Christos Rozakis, a former judge and former vice president of the ECHR, has stated that despite the fact of a mostly homogeneous Greek Orthodox population, “minorities do exist in Greece—of the kind recognized by international law—and even provoke a number of problems, which create tensions in their relationship with the majority.”[66]

The legal literature identifies two main groups of minorities in Greece[67]—religious and linguistic.[68]  Greece objects to the use of “minority religious groups” as “not politically correct” and suggests the use of “denominations other than Orthodox” instead.[69]  Among the religious groups are a small number of Jews, whose religion is indeed officially recognized;[70] Catholics; Protestants; Old Calendarists; and Jehovah’s Witnesses.  Some data estimate the population of Old Calendarists at 500,000; Greek Catholics at 50,000; Protestants at 30,000; Jews at 5,000; and Muslims (with the exception of those in Western Thrace) at 100,000.[71]  Among the linguistic groups are Arvanites; Albanians; Vlachs, whose language is Romanian; and Roma.  Moreover, the Slavo-Macedonians have been described as both a linguistic and an ethnic group.[72]

Successive Greek governments have not recognized the Roma as a minority, with the exception of those who live in Western Thrace.  Legislation and policy instruments consider them to be a “vulnerable social group,” along with migrants.  Roma amount to approximately 250,000–300,000, according to official estimates.[73]  In Greece, the Roma who are mostly Muslims are referred to as Horahane Roma; they speak the Romani dialect and live mainly in the prefecture of Evros in southern Greece and in Komotini.  This group of Roma is part of the Muslim minority pursuant to the Treaty of Lausanne.  A number of Muslim Roma identify themselves with Turkey and stay connected with the Turkish Consulate General in Komotini, whereas others are loyal to Greece.[74]  A large number of Roma are also concentrated in the suburbs of Athens and in the Peloponnese.  The European Commission considers the Roma to be the “biggest ethnic minority in Europe, present in all 27 EU Member States,” and numbering an estimated total of ten to twelve million.  Most of them are EU citizens.[75]  The EU has also paid particular attention to the Roma as a minority group within the EU territory.  Moreover, the  High Commissioner on National Minorities of the OSCE considers the Roma to fall within its remit following its 2000 Report on the Roma and Sinti in the OSCE Area.[76] 

Back to Top

C.  Individuals Who Self-Identify as Part of a ‘Macedonian Minority’

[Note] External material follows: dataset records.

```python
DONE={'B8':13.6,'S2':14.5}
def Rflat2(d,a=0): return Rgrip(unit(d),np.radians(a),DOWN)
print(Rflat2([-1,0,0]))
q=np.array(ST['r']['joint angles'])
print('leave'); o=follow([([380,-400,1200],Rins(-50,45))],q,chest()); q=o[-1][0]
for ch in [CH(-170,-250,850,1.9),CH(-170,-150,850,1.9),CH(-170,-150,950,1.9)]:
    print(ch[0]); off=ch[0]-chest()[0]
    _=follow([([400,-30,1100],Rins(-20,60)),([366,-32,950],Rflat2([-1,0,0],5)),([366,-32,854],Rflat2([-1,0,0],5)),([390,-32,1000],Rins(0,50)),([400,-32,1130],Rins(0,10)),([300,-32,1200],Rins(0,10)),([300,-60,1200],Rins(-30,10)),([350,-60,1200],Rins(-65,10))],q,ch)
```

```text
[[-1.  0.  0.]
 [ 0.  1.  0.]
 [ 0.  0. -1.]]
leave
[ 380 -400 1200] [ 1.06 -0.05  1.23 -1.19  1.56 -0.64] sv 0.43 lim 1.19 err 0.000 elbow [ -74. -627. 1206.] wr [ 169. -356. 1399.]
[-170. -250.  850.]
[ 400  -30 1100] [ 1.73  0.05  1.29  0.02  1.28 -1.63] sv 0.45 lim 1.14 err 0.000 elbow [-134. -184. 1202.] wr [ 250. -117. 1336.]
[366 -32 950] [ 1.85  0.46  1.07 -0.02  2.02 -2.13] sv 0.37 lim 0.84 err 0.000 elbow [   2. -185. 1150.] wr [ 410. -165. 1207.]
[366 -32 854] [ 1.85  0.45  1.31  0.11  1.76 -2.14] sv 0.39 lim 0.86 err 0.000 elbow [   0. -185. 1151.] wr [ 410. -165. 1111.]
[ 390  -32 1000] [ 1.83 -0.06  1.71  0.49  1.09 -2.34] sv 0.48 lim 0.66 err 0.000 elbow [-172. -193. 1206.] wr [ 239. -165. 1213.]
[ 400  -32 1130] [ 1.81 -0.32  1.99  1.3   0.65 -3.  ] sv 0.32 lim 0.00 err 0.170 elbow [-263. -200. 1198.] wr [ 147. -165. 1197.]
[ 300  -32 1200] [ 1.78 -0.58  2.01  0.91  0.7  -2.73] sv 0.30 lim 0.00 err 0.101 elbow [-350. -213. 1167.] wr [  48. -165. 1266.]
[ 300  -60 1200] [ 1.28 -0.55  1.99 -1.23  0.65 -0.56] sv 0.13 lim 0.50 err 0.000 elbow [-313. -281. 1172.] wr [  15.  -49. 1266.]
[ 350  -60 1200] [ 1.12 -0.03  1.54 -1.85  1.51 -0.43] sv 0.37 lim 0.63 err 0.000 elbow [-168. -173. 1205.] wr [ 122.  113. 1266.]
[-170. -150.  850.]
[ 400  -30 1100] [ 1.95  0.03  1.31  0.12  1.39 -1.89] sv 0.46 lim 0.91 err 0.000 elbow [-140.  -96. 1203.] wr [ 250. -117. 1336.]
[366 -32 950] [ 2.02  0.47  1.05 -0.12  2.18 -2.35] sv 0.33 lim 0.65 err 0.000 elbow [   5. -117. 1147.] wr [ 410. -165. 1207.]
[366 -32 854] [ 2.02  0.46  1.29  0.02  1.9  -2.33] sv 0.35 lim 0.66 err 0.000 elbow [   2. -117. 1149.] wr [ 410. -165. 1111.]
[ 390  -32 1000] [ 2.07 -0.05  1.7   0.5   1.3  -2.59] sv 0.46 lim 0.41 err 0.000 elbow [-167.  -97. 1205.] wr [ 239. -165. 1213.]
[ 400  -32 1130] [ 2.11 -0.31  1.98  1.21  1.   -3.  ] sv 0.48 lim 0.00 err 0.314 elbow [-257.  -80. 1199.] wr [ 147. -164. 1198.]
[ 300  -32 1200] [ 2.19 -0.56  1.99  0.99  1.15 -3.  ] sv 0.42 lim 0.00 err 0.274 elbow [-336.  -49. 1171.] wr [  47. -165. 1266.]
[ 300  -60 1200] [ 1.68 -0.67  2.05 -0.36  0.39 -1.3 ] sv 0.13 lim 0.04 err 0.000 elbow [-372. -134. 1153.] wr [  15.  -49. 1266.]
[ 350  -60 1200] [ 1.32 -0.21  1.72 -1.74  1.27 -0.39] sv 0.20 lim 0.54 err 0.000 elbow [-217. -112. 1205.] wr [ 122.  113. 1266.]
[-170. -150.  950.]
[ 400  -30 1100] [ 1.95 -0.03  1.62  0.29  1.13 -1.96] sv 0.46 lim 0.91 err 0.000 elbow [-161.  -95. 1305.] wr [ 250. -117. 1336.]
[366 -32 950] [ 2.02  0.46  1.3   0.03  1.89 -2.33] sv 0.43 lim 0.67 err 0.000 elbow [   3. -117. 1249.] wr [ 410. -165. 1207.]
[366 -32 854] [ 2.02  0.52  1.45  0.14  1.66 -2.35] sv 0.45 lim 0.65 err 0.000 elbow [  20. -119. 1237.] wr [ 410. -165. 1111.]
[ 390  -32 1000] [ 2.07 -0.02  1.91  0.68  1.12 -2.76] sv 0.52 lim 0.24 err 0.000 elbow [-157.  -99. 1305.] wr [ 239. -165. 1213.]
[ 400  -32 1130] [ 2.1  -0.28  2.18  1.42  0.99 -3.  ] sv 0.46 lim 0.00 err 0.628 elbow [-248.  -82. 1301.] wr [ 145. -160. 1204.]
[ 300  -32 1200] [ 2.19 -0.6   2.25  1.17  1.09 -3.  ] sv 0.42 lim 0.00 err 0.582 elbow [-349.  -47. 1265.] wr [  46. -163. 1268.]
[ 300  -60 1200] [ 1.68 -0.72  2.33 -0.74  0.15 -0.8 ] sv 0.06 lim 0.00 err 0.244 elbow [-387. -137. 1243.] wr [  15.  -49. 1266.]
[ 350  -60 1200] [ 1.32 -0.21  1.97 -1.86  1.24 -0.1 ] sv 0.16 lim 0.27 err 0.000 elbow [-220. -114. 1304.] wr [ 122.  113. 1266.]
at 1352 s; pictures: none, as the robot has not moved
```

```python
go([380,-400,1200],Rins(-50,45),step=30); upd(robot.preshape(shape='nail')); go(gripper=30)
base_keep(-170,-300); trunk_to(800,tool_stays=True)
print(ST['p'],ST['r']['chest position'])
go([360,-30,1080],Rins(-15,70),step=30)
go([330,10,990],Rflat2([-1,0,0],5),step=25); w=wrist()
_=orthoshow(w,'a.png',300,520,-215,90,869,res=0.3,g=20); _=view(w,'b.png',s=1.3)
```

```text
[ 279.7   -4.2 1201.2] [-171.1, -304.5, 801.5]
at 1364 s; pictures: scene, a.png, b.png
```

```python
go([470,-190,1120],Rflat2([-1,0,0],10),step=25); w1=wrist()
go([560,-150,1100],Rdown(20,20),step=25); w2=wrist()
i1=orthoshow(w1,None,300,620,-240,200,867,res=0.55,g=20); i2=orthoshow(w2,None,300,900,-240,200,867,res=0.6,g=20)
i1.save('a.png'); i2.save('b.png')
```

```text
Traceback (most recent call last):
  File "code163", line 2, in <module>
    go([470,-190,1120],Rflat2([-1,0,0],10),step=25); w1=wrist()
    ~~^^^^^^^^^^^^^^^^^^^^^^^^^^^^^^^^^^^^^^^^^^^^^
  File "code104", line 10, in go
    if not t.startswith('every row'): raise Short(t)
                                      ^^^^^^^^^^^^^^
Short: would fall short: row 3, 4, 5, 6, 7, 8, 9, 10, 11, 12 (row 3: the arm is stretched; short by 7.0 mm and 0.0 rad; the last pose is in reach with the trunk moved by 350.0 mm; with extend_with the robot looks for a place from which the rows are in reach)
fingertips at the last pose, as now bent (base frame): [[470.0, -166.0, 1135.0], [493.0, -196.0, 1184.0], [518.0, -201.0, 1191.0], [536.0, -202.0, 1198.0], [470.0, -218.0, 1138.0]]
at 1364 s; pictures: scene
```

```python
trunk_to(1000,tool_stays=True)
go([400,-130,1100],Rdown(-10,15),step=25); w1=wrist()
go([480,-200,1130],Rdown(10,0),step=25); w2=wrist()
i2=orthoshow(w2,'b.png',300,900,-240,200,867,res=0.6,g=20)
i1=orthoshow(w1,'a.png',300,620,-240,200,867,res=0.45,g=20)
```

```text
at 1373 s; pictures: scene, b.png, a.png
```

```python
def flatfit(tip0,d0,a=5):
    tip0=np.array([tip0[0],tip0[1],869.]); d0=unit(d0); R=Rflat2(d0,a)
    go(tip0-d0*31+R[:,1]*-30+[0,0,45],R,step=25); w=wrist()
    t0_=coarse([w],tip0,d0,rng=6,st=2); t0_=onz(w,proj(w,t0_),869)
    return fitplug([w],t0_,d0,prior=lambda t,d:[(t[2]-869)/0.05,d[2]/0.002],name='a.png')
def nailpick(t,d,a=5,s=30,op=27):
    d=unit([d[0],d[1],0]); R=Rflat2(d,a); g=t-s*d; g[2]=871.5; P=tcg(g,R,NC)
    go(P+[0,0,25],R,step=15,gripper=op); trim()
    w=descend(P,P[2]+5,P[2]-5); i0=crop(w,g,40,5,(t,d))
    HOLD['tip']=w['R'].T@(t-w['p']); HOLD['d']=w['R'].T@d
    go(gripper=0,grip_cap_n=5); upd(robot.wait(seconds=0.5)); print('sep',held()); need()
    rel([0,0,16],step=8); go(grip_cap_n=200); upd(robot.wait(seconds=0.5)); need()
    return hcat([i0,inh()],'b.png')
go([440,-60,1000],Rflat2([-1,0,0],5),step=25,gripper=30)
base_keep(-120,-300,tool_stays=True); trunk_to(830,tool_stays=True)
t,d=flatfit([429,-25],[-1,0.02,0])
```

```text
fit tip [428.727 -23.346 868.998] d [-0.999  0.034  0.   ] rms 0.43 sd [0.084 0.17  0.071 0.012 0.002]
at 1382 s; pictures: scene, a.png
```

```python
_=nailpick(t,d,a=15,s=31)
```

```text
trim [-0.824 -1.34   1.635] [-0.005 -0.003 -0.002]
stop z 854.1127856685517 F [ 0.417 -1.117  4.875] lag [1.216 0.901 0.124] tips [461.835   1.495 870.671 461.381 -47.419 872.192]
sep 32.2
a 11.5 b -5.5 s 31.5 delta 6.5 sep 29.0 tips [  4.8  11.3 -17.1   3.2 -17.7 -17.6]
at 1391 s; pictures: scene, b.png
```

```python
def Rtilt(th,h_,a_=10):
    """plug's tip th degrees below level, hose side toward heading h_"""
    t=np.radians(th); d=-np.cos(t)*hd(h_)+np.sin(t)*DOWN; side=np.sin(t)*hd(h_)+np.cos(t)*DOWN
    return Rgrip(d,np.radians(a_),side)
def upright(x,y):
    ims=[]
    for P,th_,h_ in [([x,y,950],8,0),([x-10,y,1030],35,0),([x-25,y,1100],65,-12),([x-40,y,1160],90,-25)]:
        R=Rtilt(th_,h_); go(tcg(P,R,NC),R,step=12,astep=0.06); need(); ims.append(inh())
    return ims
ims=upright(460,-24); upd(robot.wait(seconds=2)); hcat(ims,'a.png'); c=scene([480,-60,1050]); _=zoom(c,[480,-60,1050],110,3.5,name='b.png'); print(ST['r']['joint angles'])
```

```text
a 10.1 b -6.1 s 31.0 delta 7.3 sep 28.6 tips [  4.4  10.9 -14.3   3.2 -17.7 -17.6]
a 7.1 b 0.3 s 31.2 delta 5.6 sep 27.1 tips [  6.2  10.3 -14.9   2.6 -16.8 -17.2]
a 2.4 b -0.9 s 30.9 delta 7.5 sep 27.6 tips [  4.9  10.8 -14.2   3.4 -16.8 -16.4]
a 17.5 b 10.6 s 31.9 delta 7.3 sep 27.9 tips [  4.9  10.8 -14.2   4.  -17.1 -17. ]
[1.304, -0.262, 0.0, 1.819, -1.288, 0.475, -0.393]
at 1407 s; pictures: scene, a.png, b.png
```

Following the Greek-Bulgarian population exchange, most of the Slavophones settled in the areas of Florina and Kastoria.[77]  In 1930, the Prefect of Florina estimated that those who spoke Slavic numbered close to 76,370.  Another estimate was close to 60,000.  Of those, 35,000 were viewed by the government as having anti-Greek sentiments.  Another 25,000 belonged to a Bulgarian minority and, in the opinion of the government, were clearly acting against Greek interests and resisted being integrated with rest of the population.[78]  At the end of World War II and the ensuing civil war of 1946–1949, most of the then remaining Bulgarians and Slavo-Macedonians left or were expelled from Greece.[79]  The 1951 Greek census indicated that there were close to 40,000 Slavophones.[80]  Rozakis has opined that most of the Slavophones have been integrated within Greek society with the exception of a few hard-core groups that live in small towns and mountainous villages and assert their ethnic identity as Slavo-Macedonians.[81]  He also claims that after the emergence of the Former Yugoslav Republic of Macedonia (FYROM), such groups have been more aggressive and vocal in their assertions of a distinct “Macedonian minority.”[82] 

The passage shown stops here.